A commentary on the special issue.

How much can schools do to eradicate poverty?  This question undergirds the important articles in this special edition of Teachers College Record. Early beliefs—from the mid-19th century to perhaps the late 1970s—were strong that education could change the world and would constitute the “great equalizer,” in Horace Mann’s words. This belief in education’s power motivated my own entry into teaching in the mid-1960s: Caring teachers would change the world for the minority poor, one student at a time. Over the decades, this belief has faded as poverty has grown despite the spread of education and a more highly educated population.

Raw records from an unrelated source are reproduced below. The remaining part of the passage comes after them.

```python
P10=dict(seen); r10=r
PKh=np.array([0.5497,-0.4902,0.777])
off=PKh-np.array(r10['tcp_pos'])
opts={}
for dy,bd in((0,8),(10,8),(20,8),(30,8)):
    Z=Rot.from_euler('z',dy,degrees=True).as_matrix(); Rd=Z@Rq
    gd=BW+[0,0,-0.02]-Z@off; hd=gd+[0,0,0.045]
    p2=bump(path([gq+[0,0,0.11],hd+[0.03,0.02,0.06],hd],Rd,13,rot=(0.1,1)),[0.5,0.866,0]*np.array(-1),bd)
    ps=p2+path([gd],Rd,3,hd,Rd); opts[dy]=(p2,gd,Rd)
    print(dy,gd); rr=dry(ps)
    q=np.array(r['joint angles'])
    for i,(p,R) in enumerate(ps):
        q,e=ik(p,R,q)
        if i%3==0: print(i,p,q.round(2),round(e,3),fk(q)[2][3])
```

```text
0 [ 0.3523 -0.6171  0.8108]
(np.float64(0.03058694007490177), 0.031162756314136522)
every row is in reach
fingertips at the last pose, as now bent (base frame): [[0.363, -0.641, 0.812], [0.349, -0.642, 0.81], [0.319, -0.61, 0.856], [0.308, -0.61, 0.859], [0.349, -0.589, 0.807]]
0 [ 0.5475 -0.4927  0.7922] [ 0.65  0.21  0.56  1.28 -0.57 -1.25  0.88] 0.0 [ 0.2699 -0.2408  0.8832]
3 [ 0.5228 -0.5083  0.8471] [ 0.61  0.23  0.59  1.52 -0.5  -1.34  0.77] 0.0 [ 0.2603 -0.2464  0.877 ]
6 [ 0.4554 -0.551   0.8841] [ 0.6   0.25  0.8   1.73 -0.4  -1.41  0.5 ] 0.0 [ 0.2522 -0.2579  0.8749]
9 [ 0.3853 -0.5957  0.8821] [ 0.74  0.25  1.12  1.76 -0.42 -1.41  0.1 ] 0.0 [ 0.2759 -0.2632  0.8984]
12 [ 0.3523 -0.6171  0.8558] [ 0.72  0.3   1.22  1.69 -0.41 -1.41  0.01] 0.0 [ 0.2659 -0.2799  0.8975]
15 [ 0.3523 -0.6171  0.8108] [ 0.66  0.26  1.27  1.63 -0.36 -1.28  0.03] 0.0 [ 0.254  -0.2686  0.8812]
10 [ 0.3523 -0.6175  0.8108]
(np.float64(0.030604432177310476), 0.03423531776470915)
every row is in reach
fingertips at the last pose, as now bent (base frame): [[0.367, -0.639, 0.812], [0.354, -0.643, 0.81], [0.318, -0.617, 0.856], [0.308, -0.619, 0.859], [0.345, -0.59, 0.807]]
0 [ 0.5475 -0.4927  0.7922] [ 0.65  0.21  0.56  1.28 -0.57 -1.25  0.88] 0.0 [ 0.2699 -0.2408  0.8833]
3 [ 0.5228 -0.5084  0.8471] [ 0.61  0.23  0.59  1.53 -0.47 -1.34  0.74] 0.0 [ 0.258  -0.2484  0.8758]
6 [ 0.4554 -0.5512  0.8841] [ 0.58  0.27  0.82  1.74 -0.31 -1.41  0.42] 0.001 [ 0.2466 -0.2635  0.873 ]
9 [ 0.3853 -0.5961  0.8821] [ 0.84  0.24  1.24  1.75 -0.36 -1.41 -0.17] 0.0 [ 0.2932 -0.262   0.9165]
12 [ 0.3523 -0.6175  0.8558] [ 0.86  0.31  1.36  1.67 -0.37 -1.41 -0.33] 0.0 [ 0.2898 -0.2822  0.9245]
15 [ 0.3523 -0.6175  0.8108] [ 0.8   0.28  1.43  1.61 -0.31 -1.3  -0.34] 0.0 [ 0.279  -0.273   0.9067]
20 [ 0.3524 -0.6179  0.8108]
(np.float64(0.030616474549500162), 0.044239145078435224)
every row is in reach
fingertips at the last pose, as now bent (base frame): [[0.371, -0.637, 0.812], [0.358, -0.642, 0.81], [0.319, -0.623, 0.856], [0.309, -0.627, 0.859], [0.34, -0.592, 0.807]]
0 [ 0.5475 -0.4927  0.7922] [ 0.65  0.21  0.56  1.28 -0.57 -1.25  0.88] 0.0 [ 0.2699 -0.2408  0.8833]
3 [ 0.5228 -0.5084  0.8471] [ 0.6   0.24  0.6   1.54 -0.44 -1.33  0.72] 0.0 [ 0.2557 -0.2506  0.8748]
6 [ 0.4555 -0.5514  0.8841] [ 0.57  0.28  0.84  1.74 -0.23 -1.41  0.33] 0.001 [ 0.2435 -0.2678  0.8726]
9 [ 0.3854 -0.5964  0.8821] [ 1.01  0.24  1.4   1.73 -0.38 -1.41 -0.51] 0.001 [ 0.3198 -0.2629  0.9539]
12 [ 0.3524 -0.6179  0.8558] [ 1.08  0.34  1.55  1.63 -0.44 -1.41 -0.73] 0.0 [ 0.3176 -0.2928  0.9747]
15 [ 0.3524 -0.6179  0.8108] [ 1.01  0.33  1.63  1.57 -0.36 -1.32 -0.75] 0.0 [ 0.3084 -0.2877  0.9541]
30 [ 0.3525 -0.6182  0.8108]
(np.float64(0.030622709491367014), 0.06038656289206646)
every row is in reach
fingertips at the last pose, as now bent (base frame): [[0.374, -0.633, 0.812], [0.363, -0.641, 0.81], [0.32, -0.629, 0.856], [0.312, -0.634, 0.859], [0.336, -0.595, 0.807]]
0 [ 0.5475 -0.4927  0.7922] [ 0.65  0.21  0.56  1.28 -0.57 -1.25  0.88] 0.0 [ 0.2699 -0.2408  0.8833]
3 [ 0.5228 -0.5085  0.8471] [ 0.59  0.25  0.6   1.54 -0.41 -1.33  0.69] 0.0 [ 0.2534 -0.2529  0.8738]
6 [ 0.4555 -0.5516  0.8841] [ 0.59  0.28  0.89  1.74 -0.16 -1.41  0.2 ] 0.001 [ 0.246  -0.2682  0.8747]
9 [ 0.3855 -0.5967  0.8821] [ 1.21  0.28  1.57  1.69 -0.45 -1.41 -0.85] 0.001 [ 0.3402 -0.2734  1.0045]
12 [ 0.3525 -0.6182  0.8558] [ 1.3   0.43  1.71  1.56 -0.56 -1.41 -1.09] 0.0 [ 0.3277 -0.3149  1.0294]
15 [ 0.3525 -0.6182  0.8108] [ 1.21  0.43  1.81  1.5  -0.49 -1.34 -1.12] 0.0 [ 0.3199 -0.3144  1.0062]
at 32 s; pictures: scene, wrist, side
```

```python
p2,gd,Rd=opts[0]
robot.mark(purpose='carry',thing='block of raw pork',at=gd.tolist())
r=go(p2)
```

What has persisted, however, is the deficit thinking that informed the early compensatory education programs that the articles in this issue describe. Such beliefs are more subtle, and expressed obliquely, but they still inform education policy aimed at the urban poor—from local zero-tolerance discipline and metal detectors on school doors (which assume all students are thugs) to the high-stakes standardized testing mandated by No Child Left Behind and Race to the Top (which assume that test prep is enough of a curriculum for the urban poor). In addition, as Beatty remarks in her introductory piece, the focus of much reform today on instilling middle-class social capital in working-class and poor students smacks of deficit thinking: “Discourse similar to that of compensatory education in the 1960s has returned.  Talk about disparities in ‘cultural capital’ sounds quite similar to the notion of ‘cultural deprivation,’ for instance.”1


I agree. In the articles, I revisited Martin Deutsch’s Institute for Developmental Studies, the origins of the Perry preschool project, and Bereiter and Englemann’s “direct instruction” of the 1960s—all compensatory education programs designed by white researchers. The descriptions took me back to the late 1960s, when I was teaching elementary school in low-income black neighborhoods in Bedford-Stuyvesant, New York; Philadelphia; and Washington, DC. I was given DISTAR workbooks to use to teach reading, based on Bereiter and Englemann’s version of simplistic standard English. The students and I both hated it. One child asked me, after we had been using the materials for a few weeks, “When are we going to learn to read?” I put DISTAR on the shelf and stocked my classroom tables with books from the library.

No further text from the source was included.